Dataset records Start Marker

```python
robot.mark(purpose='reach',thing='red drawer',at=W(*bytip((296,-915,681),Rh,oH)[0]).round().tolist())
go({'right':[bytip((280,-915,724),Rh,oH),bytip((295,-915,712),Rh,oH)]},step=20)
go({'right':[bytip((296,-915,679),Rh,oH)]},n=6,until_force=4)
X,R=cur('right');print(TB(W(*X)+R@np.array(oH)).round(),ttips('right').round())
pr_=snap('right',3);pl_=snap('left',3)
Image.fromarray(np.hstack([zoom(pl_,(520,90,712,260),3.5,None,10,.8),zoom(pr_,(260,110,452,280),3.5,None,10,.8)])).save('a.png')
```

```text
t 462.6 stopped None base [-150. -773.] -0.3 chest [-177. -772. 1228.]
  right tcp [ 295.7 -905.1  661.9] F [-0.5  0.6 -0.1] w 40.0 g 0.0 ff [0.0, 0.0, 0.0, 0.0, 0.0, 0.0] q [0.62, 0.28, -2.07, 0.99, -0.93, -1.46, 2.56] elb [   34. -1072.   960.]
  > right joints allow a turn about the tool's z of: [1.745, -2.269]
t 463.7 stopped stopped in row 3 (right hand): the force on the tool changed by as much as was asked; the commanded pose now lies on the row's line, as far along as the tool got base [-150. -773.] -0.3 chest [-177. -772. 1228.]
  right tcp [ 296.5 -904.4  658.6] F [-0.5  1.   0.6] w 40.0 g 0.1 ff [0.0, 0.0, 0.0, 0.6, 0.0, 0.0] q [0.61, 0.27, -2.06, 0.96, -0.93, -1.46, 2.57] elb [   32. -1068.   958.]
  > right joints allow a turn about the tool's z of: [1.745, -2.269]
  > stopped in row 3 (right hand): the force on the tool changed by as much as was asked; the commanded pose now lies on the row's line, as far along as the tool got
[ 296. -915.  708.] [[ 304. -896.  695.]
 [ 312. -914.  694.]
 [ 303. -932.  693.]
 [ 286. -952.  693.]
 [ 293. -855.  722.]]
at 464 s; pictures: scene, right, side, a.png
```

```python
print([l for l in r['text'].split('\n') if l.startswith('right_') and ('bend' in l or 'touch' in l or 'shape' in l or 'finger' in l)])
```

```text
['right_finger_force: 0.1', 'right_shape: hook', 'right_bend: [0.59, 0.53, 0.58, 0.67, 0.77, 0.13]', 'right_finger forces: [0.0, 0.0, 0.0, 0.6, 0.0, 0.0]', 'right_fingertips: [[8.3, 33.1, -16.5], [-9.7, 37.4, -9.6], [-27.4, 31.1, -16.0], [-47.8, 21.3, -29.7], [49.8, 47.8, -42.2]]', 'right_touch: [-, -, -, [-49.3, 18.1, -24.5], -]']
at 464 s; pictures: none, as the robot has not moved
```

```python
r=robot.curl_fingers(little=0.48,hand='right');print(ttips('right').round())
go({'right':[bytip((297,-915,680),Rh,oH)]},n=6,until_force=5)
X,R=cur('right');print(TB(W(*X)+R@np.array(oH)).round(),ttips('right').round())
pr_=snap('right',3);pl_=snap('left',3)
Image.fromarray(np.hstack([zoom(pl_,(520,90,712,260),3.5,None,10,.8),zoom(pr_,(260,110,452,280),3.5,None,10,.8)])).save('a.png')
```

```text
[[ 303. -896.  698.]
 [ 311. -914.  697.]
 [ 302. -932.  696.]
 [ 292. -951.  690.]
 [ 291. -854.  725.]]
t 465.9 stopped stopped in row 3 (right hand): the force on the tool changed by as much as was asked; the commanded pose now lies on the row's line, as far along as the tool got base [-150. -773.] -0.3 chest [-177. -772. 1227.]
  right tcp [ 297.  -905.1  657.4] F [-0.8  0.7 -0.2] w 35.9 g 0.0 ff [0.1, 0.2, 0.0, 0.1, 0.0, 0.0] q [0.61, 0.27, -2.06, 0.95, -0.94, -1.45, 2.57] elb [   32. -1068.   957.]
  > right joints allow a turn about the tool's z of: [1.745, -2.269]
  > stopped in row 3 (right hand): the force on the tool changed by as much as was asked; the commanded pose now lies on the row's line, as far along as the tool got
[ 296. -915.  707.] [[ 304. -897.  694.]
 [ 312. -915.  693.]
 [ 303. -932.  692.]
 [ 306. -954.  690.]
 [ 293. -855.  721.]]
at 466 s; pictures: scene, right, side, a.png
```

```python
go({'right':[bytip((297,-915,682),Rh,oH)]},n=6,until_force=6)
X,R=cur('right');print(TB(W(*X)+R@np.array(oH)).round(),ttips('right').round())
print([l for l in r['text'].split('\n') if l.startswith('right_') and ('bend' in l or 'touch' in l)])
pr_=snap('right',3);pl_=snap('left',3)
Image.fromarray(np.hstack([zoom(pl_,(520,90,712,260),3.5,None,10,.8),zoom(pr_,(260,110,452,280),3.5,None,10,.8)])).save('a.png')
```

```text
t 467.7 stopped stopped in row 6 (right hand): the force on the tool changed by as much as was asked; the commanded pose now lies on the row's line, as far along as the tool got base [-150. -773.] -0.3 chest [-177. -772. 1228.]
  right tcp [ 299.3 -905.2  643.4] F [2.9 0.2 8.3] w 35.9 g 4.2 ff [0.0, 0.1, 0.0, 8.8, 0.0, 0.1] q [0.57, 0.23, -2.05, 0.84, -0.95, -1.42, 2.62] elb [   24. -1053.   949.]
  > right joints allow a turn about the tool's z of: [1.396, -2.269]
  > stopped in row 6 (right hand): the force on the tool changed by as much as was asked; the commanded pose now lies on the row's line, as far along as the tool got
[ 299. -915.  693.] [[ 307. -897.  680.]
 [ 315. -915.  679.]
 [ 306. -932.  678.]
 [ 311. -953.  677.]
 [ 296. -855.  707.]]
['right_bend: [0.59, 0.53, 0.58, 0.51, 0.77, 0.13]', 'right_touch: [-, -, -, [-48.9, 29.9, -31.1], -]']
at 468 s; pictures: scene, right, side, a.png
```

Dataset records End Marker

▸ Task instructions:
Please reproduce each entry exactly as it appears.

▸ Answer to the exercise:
```python
robot.mark(purpose='reach',thing='red drawer',at=W(*bytip((296,-915,681),Rh,oH)[0]).round().tolist())
go({'right':[bytip((280,-915,724),Rh,oH),bytip((295,-915,712),Rh,oH)]},step=20)
go({'right':[bytip((296,-915,679),Rh,oH)]},n=6,until_force=4)
X,R=cur('right');print(TB(W(*X)+R@np.array(oH)).round(),ttips('right').round())
pr_=snap('right',3);pl_=snap('left',3)
Image.fromarray(np.hstack([zoom(pl_,(520,90,712,260),3.5,None,10,.8),zoom(pr_,(260,110,452,280),3.5,None,10,.8)])).save('a.png')
```

```text
t 462.6 stopped None base [-150. -773.] -0.3 chest [-177. -772. 1228.]
  right tcp [ 295.7 -905.1  661.9] F [-0.5  0.6 -0.1] w 40.0 g 0.0 ff [0.0, 0.0, 0.0, 0.0, 0.0, 0.0] q [0.62, 0.28, -2.07, 0.99, -0.93, -1.46, 2.56] elb [   34. -1072.   960.]
  > right joints allow a turn about the tool's z of: [1.745, -2.269]
t 463.7 stopped stopped in row 3 (right hand): the force on the tool changed by as much as was asked; the commanded pose now lies on the row's line, as far along as the tool got base [-150. -773.] -0.3 chest [-177. -772. 1228.]
  right tcp [ 296.5 -904.4  658.6] F [-0.5  1.   0.6] w 40.0 g 0.1 ff [0.0, 0.0, 0.0, 0.6, 0.0, 0.0] q [0.61, 0.27, -2.06, 0.96, -0.93, -1.46, 2.57] elb [   32. -1068.   958.]
  > right joints allow a turn about the tool's z of: [1.745, -2.269]
  > stopped in row 3 (right hand): the force on the tool changed by as much as was asked; the commanded pose now lies on the row's line, as far along as the tool got
[ 296. -915.  708.] [[ 304. -896.  695.]
 [ 312. -914.  694.]
 [ 303. -932.  693.]
 [ 286. -952.  693.]
 [ 293. -855.  722.]]
at 464 s; pictures: scene, right, side, a.png
```

```python
print([l for l in r['text'].split('\n') if l.startswith('right_') and ('bend' in l or 'touch' in l or 'shape' in l or 'finger' in l)])
```

```text
['right_finger_force: 0.1', 'right_shape: hook', 'right_bend: [0.59, 0.53, 0.58, 0.67, 0.77, 0.13]', 'right_finger forces: [0.0, 0.0, 0.0, 0.6, 0.0, 0.0]', 'right_fingertips: [[8.3, 33.1, -16.5], [-9.7, 37.4, -9.6], [-27.4, 31.1, -16.0], [-47.8, 21.3, -29.7], [49.8, 47.8, -42.2]]', 'right_touch: [-, -, -, [-49.3, 18.1, -24.5], -]']
at 464 s; pictures: none, as the robot has not moved
```

```python
r=robot.curl_fingers(little=0.48,hand='right');print(ttips('right').round())
go({'right':[bytip((297,-915,680),Rh,oH)]},n=6,until_force=5)
X,R=cur('right');print(TB(W(*X)+R@np.array(oH)).round(),ttips('right').round())
pr_=snap('right',3);pl_=snap('left',3)
Image.fromarray(np.hstack([zoom(pl_,(520,90,712,260),3.5,None,10,.8),zoom(pr_,(260,110,452,280),3.5,None,10,.8)])).save('a.png')
```

```text
[[ 303. -896.  698.]
 [ 311. -914.  697.]
 [ 302. -932.  696.]
 [ 292. -951.  690.]
 [ 291. -854.  725.]]
t 465.9 stopped stopped in row 3 (right hand): the force on the tool changed by as much as was asked; the commanded pose now lies on the row's line, as far along as the tool got base [-150. -773.] -0.3 chest [-177. -772. 1227.]
  right tcp [ 297.  -905.1  657.4] F [-0.8  0.7 -0.2] w 35.9 g 0.0 ff [0.1, 0.2, 0.0, 0.1, 0.0, 0.0] q [0.61, 0.27, -2.06, 0.95, -0.94, -1.45, 2.57] elb [   32. -1068.   957.]
  > right joints allow a turn about the tool's z of: [1.745, -2.269]
  > stopped in row 3 (right hand): the force on the tool changed by as much as was asked; the commanded pose now lies on the row's line, as far along as the tool got
[ 296. -915.  707.] [[ 304. -897.  694.]
 [ 312. -915.  693.]
 [ 303. -932.  692.]
 [ 306. -954.  690.]
 [ 293. -855.  721.]]
at 466 s; pictures: scene, right, side, a.png
```

```python
go({'right':[bytip((297,-915,682),Rh,oH)]},n=6,until_force=6)
X,R=cur('right');print(TB(W(*X)+R@np.array(oH)).round(),ttips('right').round())
print([l for l in r['text'].split('\n') if l.startswith('right_') and ('bend' in l or 'touch' in l)])
pr_=snap('right',3);pl_=snap('left',3)
Image.fromarray(np.hstack([zoom(pl_,(520,90,712,260),3.5,None,10,.8),zoom(pr_,(260,110,452,280),3.5,None,10,.8)])).save('a.png')
```

```text
t 467.7 stopped stopped in row 6 (right hand): the force on the tool changed by as much as was asked; the commanded pose now lies on the row's line, as far along as the tool got base [-150. -773.] -0.3 chest [-177. -772. 1228.]
  right tcp [ 299.3 -905.2  643.4] F [2.9 0.2 8.3] w 35.9 g 4.2 ff [0.0, 0.1, 0.0, 8.8, 0.0, 0.1] q [0.57, 0.23, -2.05, 0.84, -0.95, -1.42, 2.62] elb [   24. -1053.   949.]
  > right joints allow a turn about the tool's z of: [1.396, -2.269]
  > stopped in row 6 (right hand): the force on the tool changed by as much as was asked; the commanded pose now lies on the row's line, as far along as the tool got
[ 299. -915.  693.] [[ 307. -897.  680.]
 [ 315. -915.  679.]
 [ 306. -932.  678.]
 [ 311. -953.  677.]
 [ 296. -855.  707.]]
['right_bend: [0.59, 0.53, 0.58, 0.51, 0.77, 0.13]', 'right_touch: [-, -, -, [-48.9, 29.9, -31.1], -]']
at 468 s; pictures: scene, right, side, a.png
```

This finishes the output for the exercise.